He was only sixteen but a senior already, and he must have carried this fact around with him without knowing it like a stamp or tattoo on his forehead that identified him as a freak. In the locker room he could not approach any group of boys and join them, because he didn't know how, nor did he want to know how; out in the corridors or on the stairs or outside in the parking lot, he could not sidle up to any girl and tease her in that certain winning way, because he did not know how and he supposed he did not want to know. Revere had told him about girls and that he should be careful of any situations that might lead to temptation. “Temptation.” It was a word out of the Bible and Swan bowed his head in admiration for its holy and ancient uselessness. These days, Revere spoke a little loudly but you had to pretend nothing was unusual. He was hard of hearing, Clara explained; that always happened to men. But she thought it better to let someone else tell Revere about it. So he instructed Swan in a loud, slightly embarrassed voice that he should avoid temptation. He was not yet old enough to understand the complexities of his own body, and when he was old enough, Revere would explain it. For the time being, he should just avoid temptation.
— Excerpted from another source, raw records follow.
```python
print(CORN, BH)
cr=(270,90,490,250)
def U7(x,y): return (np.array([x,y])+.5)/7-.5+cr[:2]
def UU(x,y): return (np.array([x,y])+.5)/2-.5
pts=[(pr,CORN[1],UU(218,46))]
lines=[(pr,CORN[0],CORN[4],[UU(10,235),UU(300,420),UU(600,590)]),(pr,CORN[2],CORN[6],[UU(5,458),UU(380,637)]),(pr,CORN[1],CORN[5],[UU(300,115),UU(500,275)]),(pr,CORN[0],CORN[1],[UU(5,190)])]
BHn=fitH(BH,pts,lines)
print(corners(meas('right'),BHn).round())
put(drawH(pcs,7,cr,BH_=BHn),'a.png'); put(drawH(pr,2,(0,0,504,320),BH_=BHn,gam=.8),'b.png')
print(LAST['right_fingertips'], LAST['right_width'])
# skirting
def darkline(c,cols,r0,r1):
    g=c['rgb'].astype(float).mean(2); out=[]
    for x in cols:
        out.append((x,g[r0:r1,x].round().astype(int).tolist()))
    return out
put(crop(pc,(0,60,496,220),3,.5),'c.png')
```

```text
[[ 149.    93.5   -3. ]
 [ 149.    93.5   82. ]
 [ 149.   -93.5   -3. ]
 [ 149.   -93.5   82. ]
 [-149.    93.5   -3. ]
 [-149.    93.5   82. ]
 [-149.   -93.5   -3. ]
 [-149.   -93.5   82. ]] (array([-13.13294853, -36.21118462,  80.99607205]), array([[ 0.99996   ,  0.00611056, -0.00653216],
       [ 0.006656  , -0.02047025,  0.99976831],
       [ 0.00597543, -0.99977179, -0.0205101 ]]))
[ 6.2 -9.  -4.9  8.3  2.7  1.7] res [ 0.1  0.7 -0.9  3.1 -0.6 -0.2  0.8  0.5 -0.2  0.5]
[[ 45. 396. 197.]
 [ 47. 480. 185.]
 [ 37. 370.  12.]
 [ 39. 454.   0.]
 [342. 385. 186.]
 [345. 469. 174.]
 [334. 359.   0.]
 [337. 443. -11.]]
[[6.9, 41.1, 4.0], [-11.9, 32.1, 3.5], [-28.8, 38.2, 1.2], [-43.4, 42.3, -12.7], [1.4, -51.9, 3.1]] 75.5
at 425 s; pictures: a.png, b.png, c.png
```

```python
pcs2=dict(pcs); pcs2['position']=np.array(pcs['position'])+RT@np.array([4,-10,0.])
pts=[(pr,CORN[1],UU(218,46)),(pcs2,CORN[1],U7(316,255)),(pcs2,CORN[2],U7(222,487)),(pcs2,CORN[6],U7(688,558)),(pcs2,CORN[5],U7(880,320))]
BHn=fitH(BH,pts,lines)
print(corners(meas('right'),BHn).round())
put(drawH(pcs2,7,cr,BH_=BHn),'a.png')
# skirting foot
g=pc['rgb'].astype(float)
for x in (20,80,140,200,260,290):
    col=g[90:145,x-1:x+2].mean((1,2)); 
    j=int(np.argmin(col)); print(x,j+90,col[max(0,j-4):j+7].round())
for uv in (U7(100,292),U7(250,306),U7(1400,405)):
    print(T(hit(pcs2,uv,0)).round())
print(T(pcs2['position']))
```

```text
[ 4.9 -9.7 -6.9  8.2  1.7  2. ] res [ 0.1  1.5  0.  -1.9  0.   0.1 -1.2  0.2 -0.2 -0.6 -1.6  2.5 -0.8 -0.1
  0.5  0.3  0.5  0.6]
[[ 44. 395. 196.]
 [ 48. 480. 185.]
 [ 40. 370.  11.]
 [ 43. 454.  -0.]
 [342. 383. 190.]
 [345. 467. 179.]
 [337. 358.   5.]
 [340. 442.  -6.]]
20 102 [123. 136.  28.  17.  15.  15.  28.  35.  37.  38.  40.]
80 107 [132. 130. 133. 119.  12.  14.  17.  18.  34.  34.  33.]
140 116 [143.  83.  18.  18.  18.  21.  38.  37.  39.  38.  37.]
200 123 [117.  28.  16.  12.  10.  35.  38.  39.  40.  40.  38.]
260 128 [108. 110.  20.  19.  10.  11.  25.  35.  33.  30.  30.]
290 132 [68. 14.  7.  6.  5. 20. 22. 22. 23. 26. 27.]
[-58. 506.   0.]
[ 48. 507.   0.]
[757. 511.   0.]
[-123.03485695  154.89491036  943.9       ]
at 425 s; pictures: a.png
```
When he'd been only twelve, Clara had told him all about it. He had gotten the idea from her that it was something he would be doing sooner or later, preferably sooner because then he could “grow up better,” that it always made the girl happy, but only if she was the right kind of girl. Clara was emphatic about this. “Someone like your cousin Debbie—no. Nobody around here. Nobody on a big farm. But some of those people that live down by the river in those dumps—with all the junk around them—and any time you see a girl standing around a bunch of boys and they're all laughing together—probably she's all right. You understand?”

He respected Revere's standards but he supposed that his mother was right and Revere was wrong. So he stopped thinking about it. He had so much else to think about that he would have to put off anything like that for a while—when he got older, and when Revere had explained to him everything that he had to know, then he would have time for himself. He would then have the rest of his life for himself.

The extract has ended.